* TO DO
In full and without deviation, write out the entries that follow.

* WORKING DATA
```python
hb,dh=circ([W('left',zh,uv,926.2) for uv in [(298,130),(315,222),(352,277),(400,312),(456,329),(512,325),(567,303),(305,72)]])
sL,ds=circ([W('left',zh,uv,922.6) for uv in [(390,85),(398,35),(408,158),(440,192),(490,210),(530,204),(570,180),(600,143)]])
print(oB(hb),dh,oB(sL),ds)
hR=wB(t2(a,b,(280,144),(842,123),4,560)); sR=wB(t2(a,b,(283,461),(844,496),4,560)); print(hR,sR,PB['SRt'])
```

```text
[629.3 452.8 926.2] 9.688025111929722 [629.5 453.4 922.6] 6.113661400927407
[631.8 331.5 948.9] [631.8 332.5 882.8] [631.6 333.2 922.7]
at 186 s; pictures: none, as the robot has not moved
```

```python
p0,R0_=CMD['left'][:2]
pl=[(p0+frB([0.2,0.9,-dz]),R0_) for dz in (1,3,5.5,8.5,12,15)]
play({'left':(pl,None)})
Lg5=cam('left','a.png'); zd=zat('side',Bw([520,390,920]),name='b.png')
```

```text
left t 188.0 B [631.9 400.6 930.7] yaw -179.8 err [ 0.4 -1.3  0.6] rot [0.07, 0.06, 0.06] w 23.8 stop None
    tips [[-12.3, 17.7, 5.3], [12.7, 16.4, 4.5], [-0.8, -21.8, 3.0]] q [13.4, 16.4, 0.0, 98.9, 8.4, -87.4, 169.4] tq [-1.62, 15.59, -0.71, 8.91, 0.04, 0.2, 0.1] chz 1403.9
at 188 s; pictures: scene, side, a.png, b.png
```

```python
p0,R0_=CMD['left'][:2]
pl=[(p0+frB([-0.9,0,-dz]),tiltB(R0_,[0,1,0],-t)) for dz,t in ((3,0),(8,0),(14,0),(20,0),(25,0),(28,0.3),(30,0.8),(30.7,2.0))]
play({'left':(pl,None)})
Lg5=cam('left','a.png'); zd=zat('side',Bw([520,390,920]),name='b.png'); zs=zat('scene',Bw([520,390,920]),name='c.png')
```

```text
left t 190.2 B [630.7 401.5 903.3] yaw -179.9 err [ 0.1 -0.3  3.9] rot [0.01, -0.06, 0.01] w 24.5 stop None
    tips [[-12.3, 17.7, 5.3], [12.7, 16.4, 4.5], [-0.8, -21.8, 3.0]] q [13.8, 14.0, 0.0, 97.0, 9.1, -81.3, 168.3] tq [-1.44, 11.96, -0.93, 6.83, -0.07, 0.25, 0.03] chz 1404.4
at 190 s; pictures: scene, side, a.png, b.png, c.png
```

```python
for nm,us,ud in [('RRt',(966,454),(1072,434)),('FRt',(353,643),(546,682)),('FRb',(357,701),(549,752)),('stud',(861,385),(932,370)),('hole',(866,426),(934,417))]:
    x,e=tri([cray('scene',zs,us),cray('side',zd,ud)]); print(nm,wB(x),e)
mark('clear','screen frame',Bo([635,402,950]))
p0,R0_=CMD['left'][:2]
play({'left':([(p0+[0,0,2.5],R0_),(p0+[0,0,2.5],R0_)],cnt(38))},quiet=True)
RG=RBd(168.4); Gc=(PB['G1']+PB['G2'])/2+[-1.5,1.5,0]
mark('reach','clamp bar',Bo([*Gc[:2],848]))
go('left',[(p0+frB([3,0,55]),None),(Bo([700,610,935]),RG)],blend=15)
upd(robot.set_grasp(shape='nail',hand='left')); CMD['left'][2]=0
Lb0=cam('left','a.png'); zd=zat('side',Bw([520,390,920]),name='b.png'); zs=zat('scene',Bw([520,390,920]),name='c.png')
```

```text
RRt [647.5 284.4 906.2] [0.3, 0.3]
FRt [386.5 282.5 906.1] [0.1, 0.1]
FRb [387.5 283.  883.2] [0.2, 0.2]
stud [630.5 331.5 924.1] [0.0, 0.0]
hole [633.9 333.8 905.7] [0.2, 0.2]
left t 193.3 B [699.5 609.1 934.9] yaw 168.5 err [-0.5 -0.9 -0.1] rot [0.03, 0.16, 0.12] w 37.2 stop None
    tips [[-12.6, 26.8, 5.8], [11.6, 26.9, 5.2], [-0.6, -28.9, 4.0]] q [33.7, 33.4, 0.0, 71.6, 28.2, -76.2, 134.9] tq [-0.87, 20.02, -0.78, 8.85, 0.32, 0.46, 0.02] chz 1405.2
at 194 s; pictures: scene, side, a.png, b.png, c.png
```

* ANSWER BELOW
```python
hb,dh=circ([W('left',zh,uv,926.2) for uv in [(298,130),(315,222),(352,277),(400,312),(456,329),(512,325),(567,303),(305,72)]])
sL,ds=circ([W('left',zh,uv,922.6) for uv in [(390,85),(398,35),(408,158),(440,192),(490,210),(530,204),(570,180),(600,143)]])
print(oB(hb),dh,oB(sL),ds)
hR=wB(t2(a,b,(280,144),(842,123),4,560)); sR=wB(t2(a,b,(283,461),(844,496),4,560)); print(hR,sR,PB['SRt'])
```

```text
[629.3 452.8 926.2] 9.688025111929722 [629.5 453.4 922.6] 6.113661400927407
[631.8 331.5 948.9] [631.8 332.5 882.8] [631.6 333.2 922.7]
at 186 s; pictures: none, as the robot has not moved
```

```python
p0,R0_=CMD['left'][:2]
pl=[(p0+frB([0.2,0.9,-dz]),R0_) for dz in (1,3,5.5,8.5,12,15)]
play({'left':(pl,None)})
Lg5=cam('left','a.png'); zd=zat('side',Bw([520,390,920]),name='b.png')
```

```text
left t 188.0 B [631.9 400.6 930.7] yaw -179.8 err [ 0.4 -1.3  0.6] rot [0.07, 0.06, 0.06] w 23.8 stop None
    tips [[-12.3, 17.7, 5.3], [12.7, 16.4, 4.5], [-0.8, -21.8, 3.0]] q [13.4, 16.4, 0.0, 98.9, 8.4, -87.4, 169.4] tq [-1.62, 15.59, -0.71, 8.91, 0.04, 0.2, 0.1] chz 1403.9
at 188 s; pictures: scene, side, a.png, b.png
```

```python
p0,R0_=CMD['left'][:2]
pl=[(p0+frB([-0.9,0,-dz]),tiltB(R0_,[0,1,0],-t)) for dz,t in ((3,0),(8,0),(14,0),(20,0),(25,0),(28,0.3),(30,0.8),(30.7,2.0))]
play({'left':(pl,None)})
Lg5=cam('left','a.png'); zd=zat('side',Bw([520,390,920]),name='b.png'); zs=zat('scene',Bw([520,390,920]),name='c.png')
```

```text
left t 190.2 B [630.7 401.5 903.3] yaw -179.9 err [ 0.1 -0.3  3.9] rot [0.01, -0.06, 0.01] w 24.5 stop None
    tips [[-12.3, 17.7, 5.3], [12.7, 16.4, 4.5], [-0.8, -21.8, 3.0]] q [13.8, 14.0, 0.0, 97.0, 9.1, -81.3, 168.3] tq [-1.44, 11.96, -0.93, 6.83, -0.07, 0.25, 0.03] chz 1404.4
at 190 s; pictures: scene, side, a.png, b.png, c.png
```

```python
for nm,us,ud in [('RRt',(966,454),(1072,434)),('FRt',(353,643),(546,682)),('FRb',(357,701),(549,752)),('stud',(861,385),(932,370)),('hole',(866,426),(934,417))]:
    x,e=tri([cray('scene',zs,us),cray('side',zd,ud)]); print(nm,wB(x),e)
mark('clear','screen frame',Bo([635,402,950]))
p0,R0_=CMD['left'][:2]
play({'left':([(p0+[0,0,2.5],R0_),(p0+[0,0,2.5],R0_)],cnt(38))},quiet=True)
RG=RBd(168.4); Gc=(PB['G1']+PB['G2'])/2+[-1.5,1.5,0]
mark('reach','clamp bar',Bo([*Gc[:2],848]))
go('left',[(p0+frB([3,0,55]),None),(Bo([700,610,935]),RG)],blend=15)
upd(robot.set_grasp(shape='nail',hand='left')); CMD['left'][2]=0
Lb0=cam('left','a.png'); zd=zat('side',Bw([520,390,920]),name='b.png'); zs=zat('scene',Bw([520,390,920]),name='c.png')
```

```text
RRt [647.5 284.4 906.2] [0.3, 0.3]
FRt [386.5 282.5 906.1] [0.1, 0.1]
FRb [387.5 283.  883.2] [0.2, 0.2]
stud [630.5 331.5 924.1] [0.0, 0.0]
hole [633.9 333.8 905.7] [0.2, 0.2]
left t 193.3 B [699.5 609.1 934.9] yaw 168.5 err [-0.5 -0.9 -0.1] rot [0.03, 0.16, 0.12] w 37.2 stop None
    tips [[-12.6, 26.8, 5.8], [11.6, 26.9, 5.2], [-0.6, -28.9, 4.0]] q [33.7, 33.4, 0.0, 71.6, 28.2, -76.2, 134.9] tq [-0.87, 20.02, -0.78, 8.85, 0.32, 0.46, 0.02] chz 1405.2
at 194 s; pictures: scene, side, a.png, b.png, c.png
```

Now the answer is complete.